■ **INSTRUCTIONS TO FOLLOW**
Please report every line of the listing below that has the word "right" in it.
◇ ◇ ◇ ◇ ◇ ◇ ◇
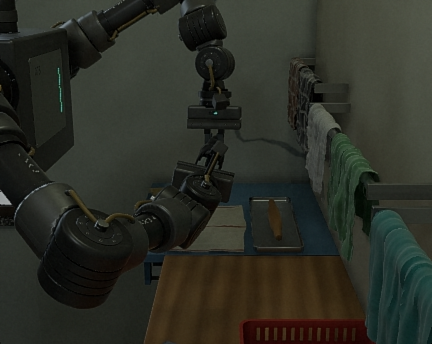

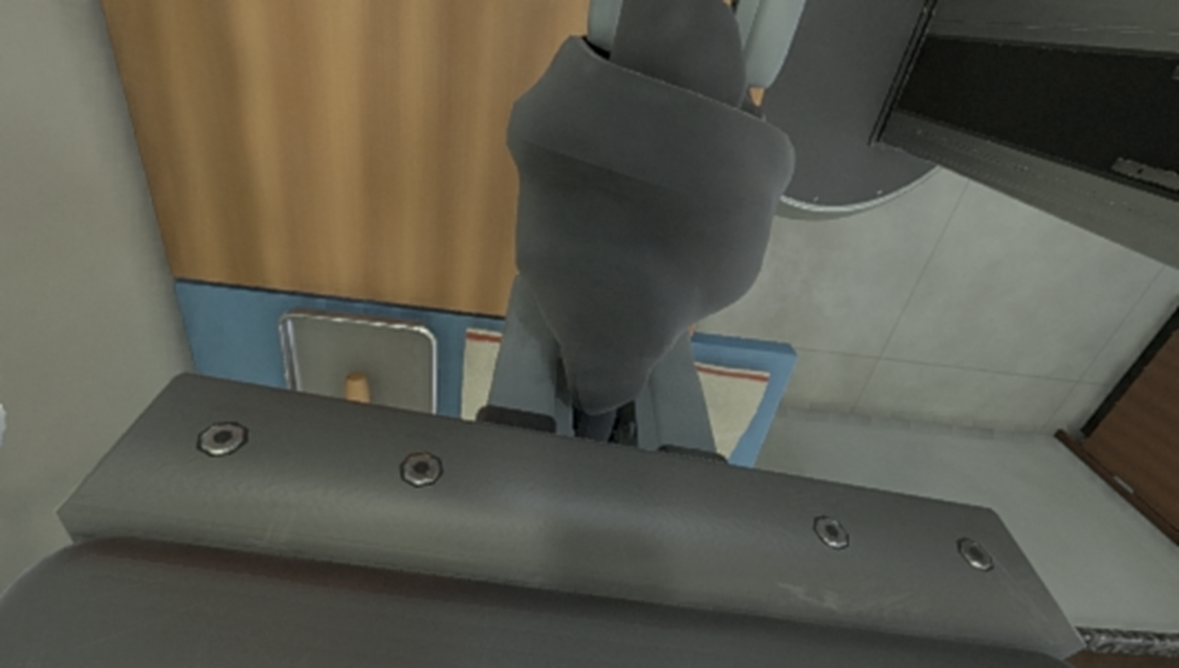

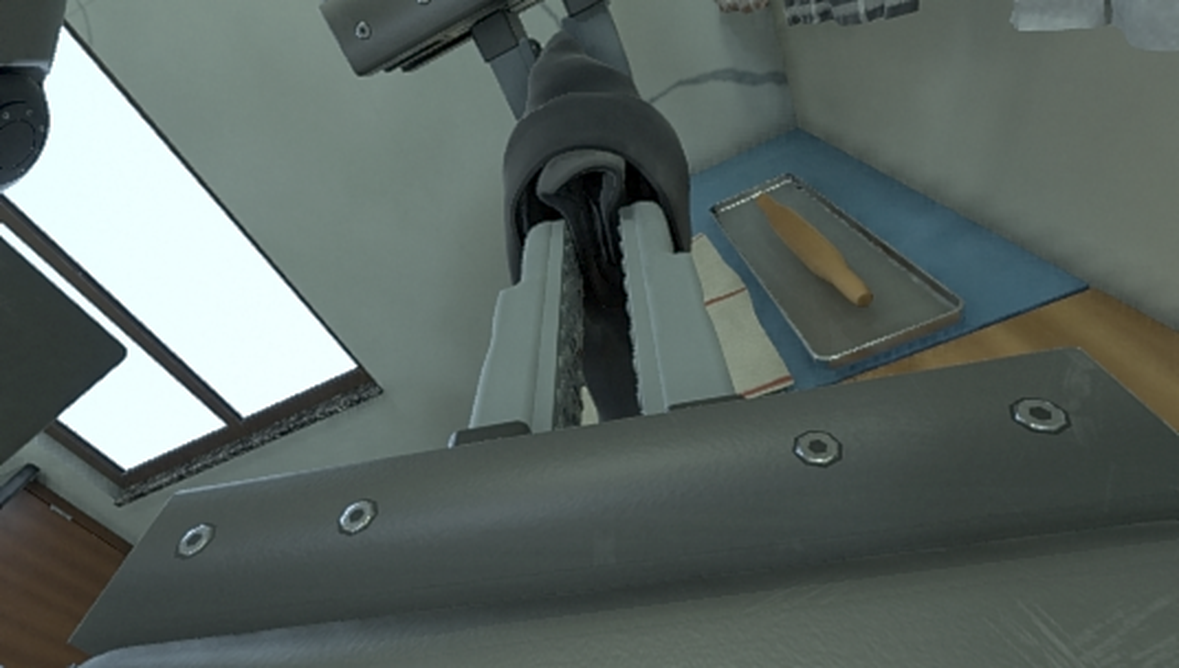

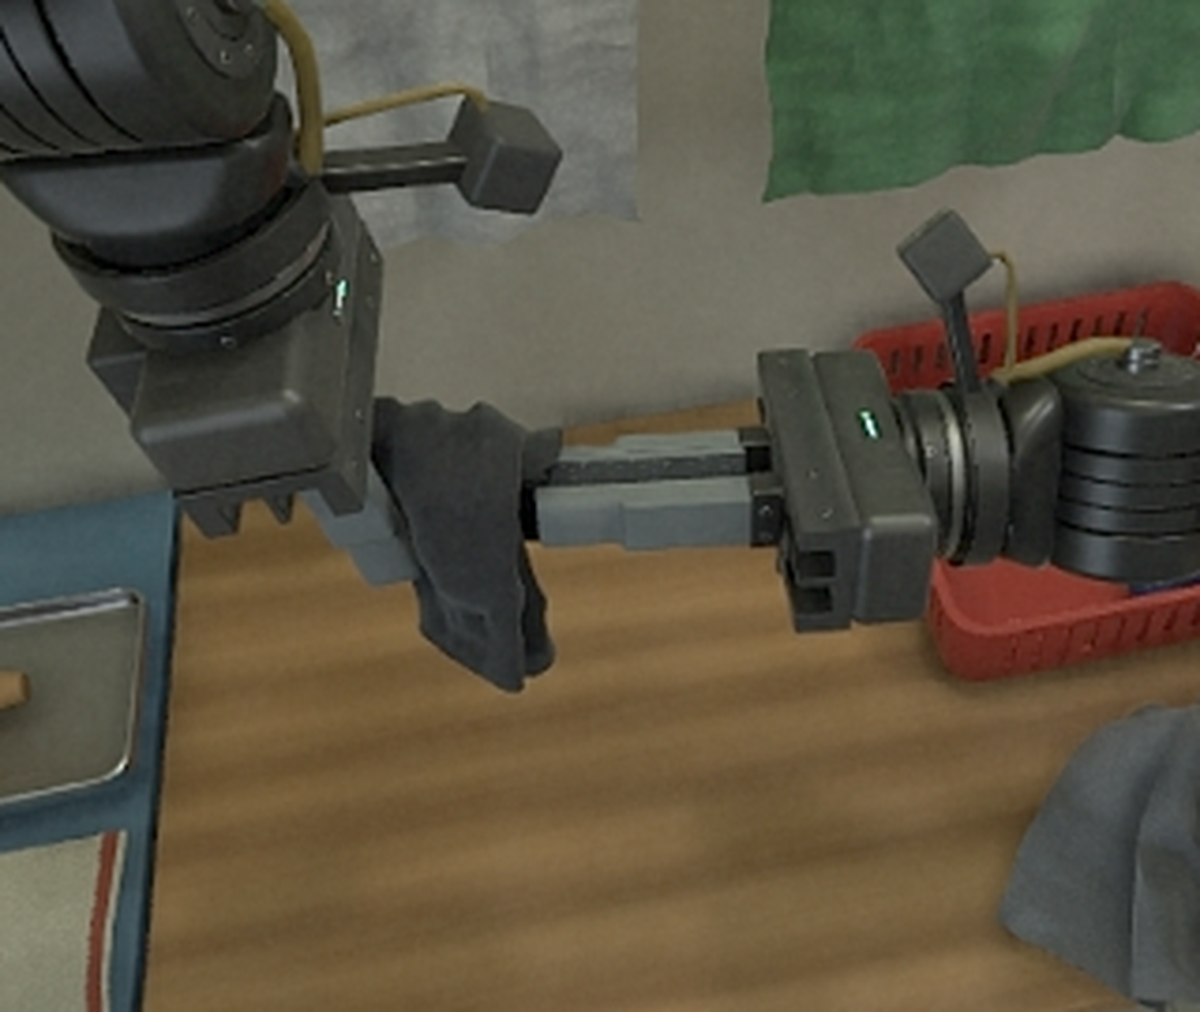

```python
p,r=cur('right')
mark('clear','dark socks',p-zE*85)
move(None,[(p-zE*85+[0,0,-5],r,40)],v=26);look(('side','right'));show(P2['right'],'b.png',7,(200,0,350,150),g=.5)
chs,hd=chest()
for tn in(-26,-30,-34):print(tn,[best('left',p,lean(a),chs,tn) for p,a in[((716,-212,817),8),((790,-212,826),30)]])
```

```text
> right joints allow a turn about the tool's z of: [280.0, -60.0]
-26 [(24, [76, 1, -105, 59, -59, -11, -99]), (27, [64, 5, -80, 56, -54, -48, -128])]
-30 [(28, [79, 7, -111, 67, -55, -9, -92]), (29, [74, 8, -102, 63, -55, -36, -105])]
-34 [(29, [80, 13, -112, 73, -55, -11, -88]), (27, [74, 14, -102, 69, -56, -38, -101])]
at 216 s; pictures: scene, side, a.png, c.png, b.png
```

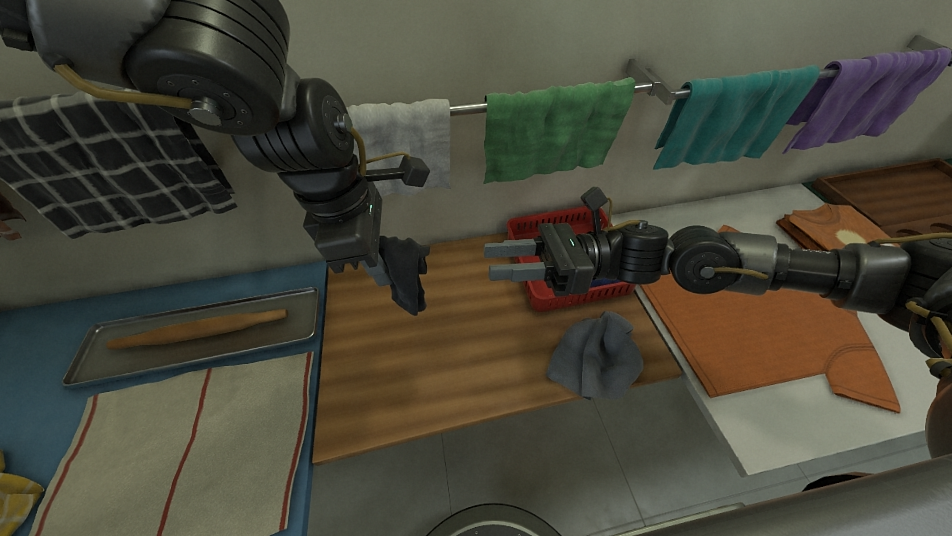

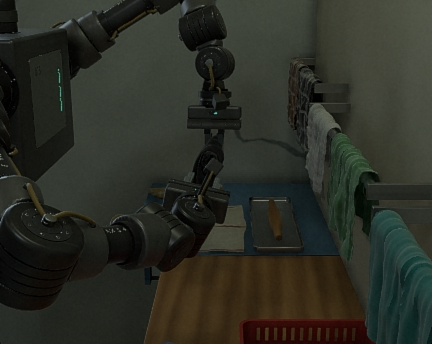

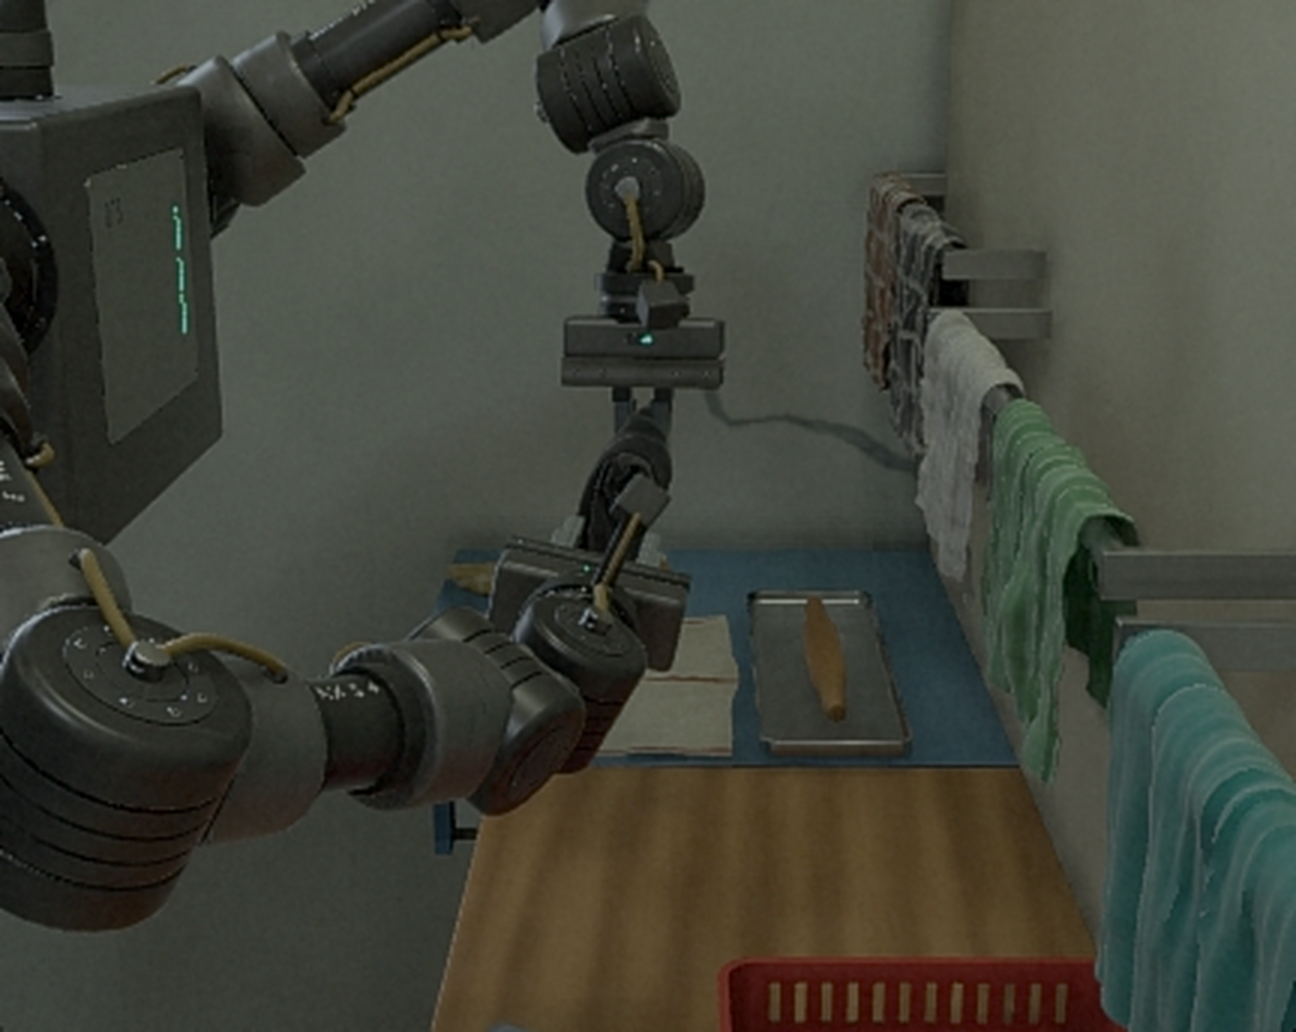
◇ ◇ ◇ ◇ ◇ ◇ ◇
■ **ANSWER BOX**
p,r=cur('right')
move(None,[(p-zE*85+[0,0,-5],r,40)],v=26);look(('side','right'));show(P2['right'],'b.png',7,(200,0,350,150),g=.5)
> right joints allow a turn about the tool's z of: [280.0, -60.0]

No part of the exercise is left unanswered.